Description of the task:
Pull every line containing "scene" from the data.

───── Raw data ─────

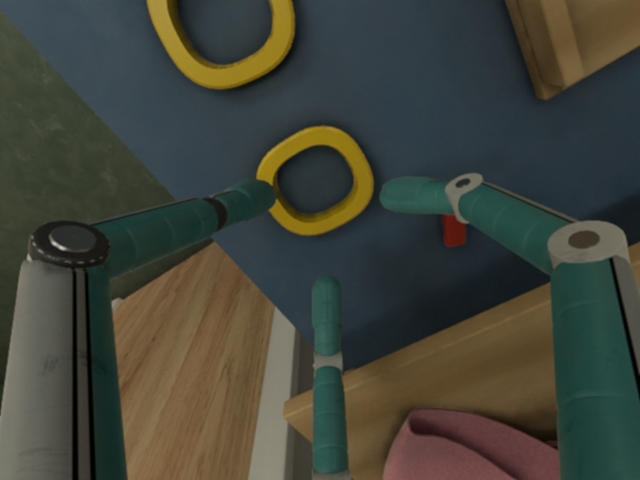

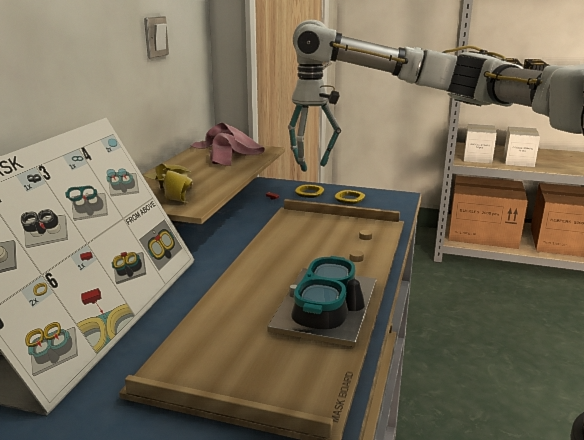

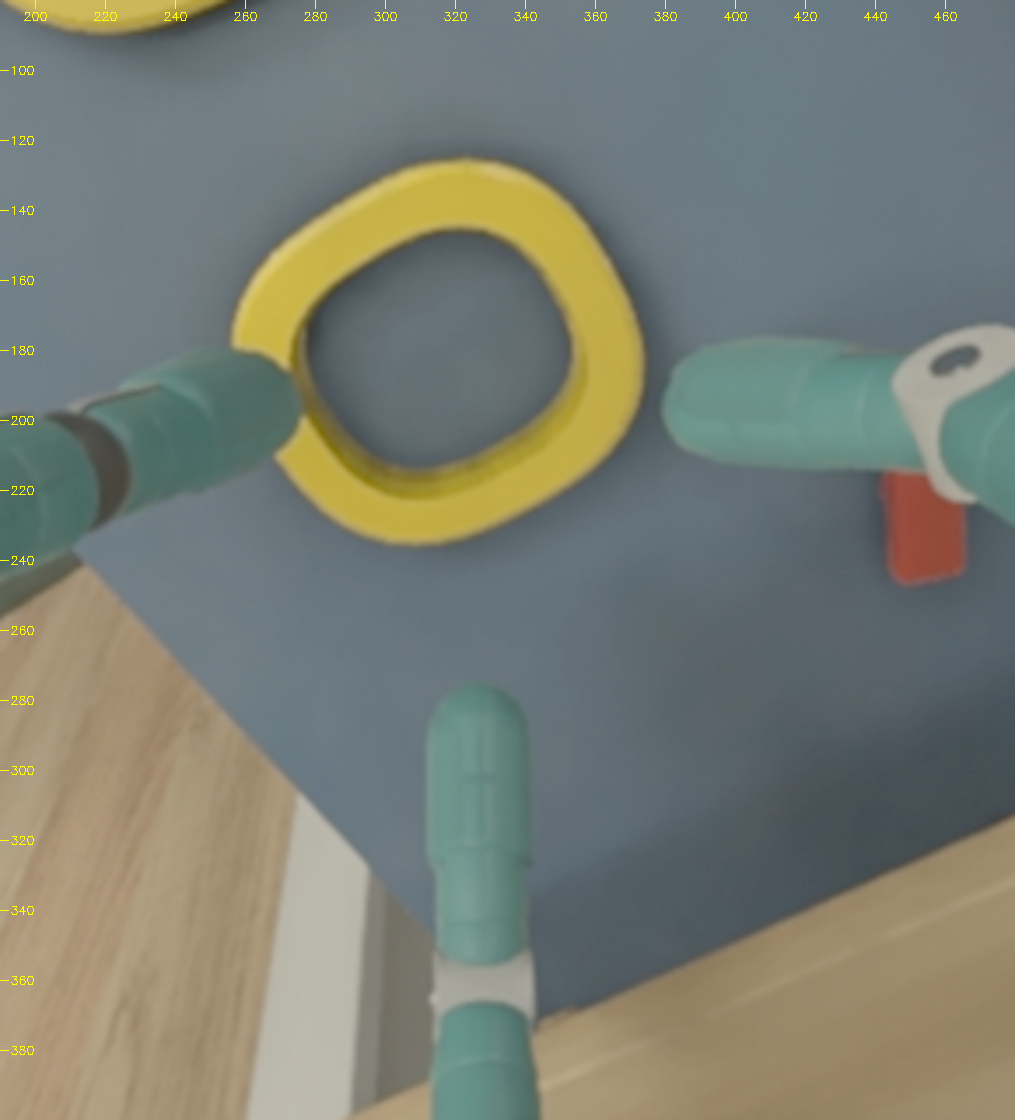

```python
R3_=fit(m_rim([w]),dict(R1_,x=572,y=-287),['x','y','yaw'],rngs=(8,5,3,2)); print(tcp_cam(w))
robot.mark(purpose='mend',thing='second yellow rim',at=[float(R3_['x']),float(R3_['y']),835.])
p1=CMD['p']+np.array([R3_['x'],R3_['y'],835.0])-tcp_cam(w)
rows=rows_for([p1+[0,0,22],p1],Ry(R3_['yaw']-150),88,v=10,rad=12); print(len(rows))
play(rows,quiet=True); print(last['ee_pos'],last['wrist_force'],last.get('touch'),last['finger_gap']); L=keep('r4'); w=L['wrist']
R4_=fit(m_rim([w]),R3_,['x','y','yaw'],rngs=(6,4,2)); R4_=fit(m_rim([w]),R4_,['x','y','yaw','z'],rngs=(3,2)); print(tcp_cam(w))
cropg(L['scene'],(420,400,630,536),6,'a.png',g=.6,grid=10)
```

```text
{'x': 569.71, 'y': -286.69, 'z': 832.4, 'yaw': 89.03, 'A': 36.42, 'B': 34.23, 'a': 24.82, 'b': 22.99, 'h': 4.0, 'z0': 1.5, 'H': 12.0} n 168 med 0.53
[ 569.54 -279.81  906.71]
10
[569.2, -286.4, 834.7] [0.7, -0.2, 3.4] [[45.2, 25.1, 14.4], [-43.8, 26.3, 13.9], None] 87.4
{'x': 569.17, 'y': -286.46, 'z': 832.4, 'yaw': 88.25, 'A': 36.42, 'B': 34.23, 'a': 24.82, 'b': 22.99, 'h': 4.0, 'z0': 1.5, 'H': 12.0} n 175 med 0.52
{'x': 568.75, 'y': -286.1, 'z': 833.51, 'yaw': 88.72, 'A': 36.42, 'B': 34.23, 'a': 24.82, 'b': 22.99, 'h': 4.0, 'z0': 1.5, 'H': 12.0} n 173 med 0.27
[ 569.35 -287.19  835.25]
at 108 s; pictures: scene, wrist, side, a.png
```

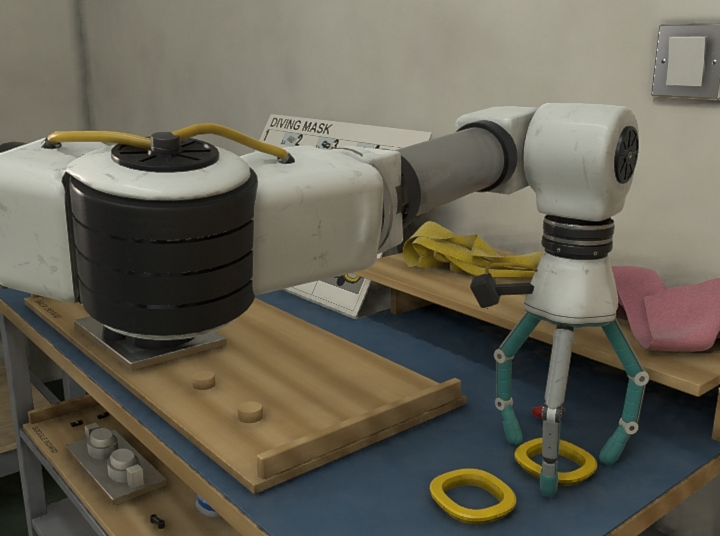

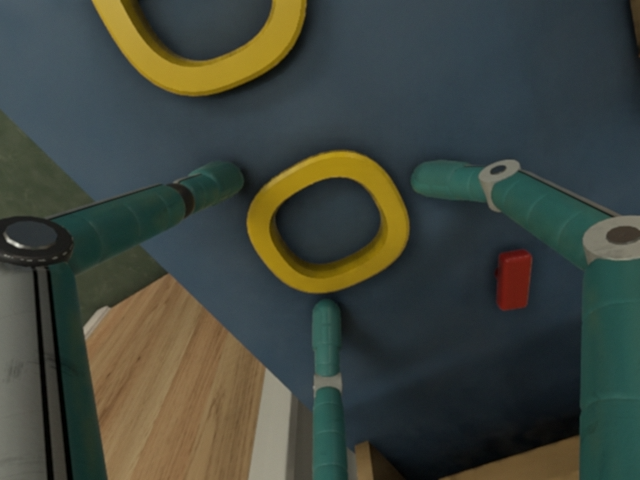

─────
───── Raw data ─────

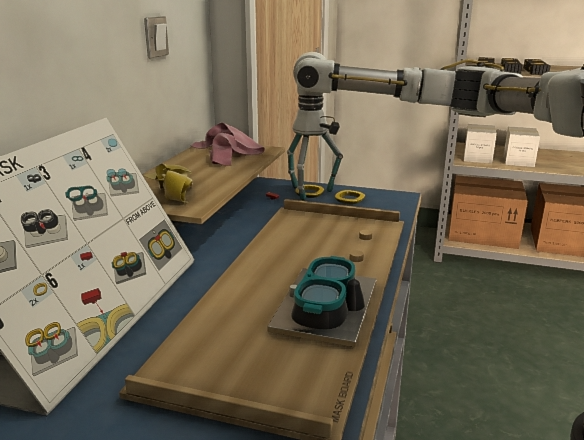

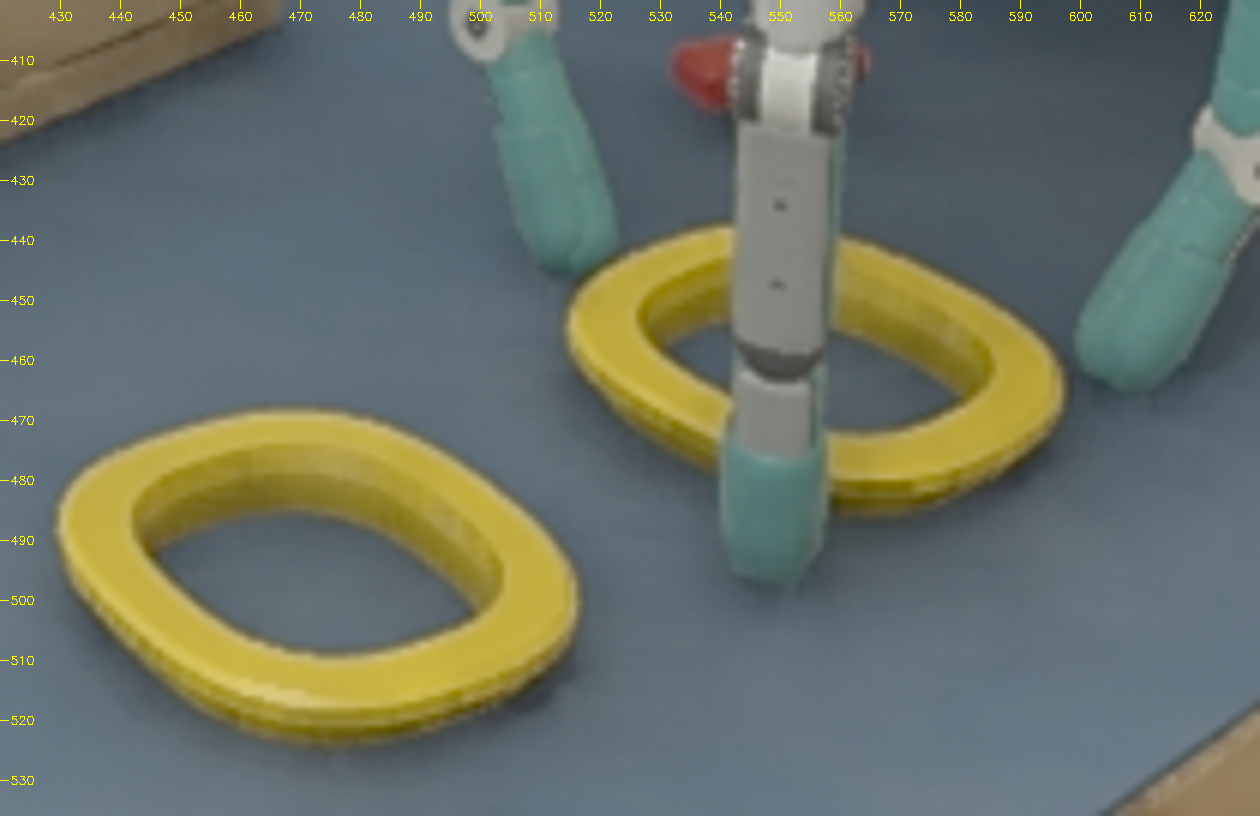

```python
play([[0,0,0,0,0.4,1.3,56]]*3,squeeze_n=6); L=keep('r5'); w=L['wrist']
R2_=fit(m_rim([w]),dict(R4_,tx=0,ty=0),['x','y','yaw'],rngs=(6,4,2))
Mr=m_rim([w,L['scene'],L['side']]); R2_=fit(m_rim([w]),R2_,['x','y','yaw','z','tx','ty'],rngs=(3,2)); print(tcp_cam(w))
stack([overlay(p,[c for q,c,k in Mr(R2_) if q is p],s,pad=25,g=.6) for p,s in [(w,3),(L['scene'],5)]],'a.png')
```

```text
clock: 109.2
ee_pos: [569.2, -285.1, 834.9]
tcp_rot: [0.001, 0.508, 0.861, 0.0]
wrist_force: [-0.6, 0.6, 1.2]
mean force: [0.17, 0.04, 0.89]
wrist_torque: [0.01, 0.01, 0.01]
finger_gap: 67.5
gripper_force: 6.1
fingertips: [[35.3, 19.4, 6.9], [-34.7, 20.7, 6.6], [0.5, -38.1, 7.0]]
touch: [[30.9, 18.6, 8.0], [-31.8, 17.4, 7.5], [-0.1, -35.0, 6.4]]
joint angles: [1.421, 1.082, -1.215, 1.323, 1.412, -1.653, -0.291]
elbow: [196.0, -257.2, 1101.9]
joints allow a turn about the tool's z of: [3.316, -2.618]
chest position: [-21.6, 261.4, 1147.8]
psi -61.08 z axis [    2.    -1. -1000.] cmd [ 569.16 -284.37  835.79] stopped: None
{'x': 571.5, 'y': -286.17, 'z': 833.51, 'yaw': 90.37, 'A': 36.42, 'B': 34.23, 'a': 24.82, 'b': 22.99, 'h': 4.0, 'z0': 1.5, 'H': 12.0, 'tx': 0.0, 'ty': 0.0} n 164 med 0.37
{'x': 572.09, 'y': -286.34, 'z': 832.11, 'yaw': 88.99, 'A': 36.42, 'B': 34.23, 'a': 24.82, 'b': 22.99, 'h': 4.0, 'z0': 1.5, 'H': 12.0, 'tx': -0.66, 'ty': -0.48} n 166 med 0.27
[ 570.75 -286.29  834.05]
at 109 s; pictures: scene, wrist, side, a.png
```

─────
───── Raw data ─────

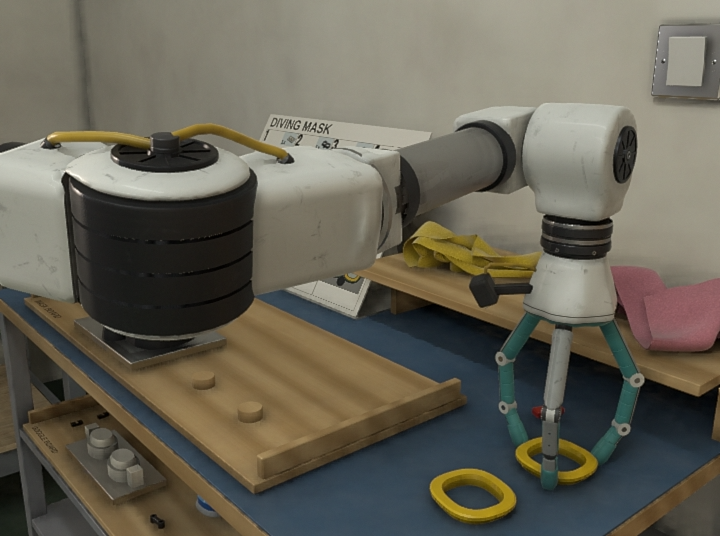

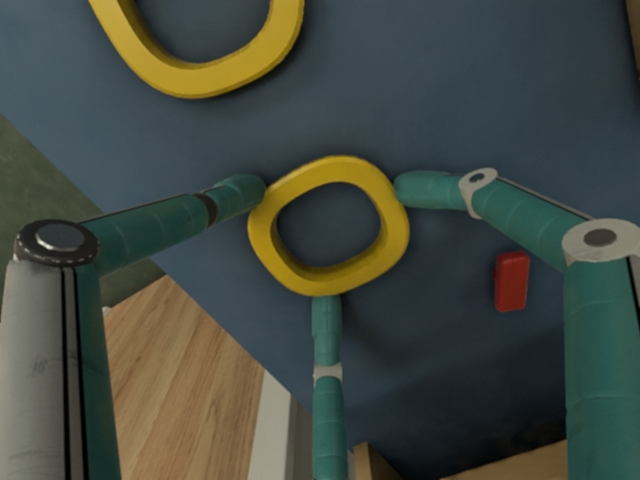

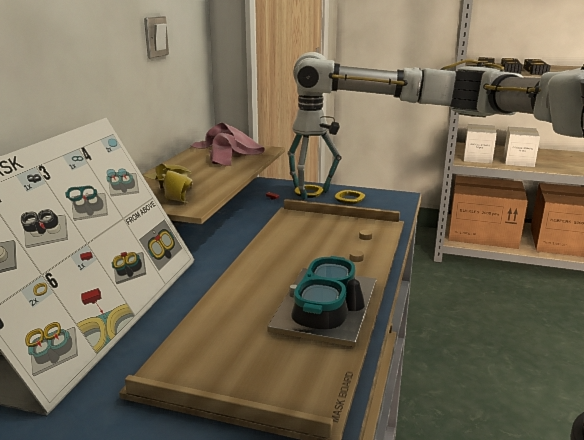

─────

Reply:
cropg(L['scene'],(420,400,630,536),6,'a.png',g=.6,grid=10)
at 108 s; pictures: scene, wrist, side, a.png
Mr=m_rim([w,L['scene'],L['side']]); R2_=fit(m_rim([w]),R2_,['x','y','yaw','z','tx','ty'],rngs=(3,2)); print(tcp_cam(w))
stack([overlay(p,[c for q,c,k in Mr(R2_) if q is p],s,pad=25,g=.6) for p,s in [(w,3),(L['scene'],5)]],'a.png')
at 109 s; pictures: scene, wrist, side, a.png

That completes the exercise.